Regularizing Deep Neural Networks by Noise: Its Interpretation and Optimization

TL;DR

This paper provides a theoretical interpretation of noise-based regularization in deep neural networks, showing it optimizes a lower bound of the true objective, and proposes a method to tighten this bound for improved generalization.

Contribution

It introduces a novel interpretation of noise injection as optimizing a lower bound and proposes a technique with multiple noise samples to enhance regularization effectiveness.

Findings

Noise injection regularization optimizes a lower bound of the true objective.

Using multiple noise samples tightens the lower bound and improves generalization.

The proposed method shows effectiveness in computer vision tasks.

Abstract

Overfitting is one of the most critical challenges in deep neural networks, and there are various types of regularization methods to improve generalization performance.
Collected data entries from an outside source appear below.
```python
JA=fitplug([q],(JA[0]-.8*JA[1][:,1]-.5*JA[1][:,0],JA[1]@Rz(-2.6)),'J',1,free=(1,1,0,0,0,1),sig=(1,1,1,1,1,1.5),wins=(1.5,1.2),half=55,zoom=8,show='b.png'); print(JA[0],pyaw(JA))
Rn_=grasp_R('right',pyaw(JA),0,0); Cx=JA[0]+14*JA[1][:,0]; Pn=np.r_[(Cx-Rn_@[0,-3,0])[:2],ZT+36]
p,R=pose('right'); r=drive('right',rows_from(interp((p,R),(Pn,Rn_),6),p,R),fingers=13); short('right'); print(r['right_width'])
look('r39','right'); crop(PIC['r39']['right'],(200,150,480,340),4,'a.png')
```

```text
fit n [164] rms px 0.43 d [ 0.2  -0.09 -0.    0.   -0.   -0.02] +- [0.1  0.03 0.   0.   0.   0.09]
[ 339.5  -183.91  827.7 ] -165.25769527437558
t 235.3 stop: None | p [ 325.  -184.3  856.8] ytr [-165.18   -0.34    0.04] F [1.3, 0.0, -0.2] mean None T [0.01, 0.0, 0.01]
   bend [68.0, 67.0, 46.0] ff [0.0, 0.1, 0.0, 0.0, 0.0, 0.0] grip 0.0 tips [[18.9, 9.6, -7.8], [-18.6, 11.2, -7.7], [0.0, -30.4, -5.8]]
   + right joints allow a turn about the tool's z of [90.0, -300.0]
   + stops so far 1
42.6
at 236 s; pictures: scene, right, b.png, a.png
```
Injecting noises to hidden units during training, e.g., dropout, is known as a successful regularizer, but it is still not clear enough why such training techniques work well in practice and how we can maximize their benefit in the presence of two conflicting objectives---optimizing to true data distribution and preventing overfitting by regularization. This paper addresses the above issues by 1) interpreting that the conventional training methods with regularization by noise injection optimize the lower bound of the true objective and 2) proposing a technique to achieve a tighter lower bound using multiple noise samples per training example in a stochastic gradient descent iteration. We demonstrate the effectiveness of our idea in several computer vision applications.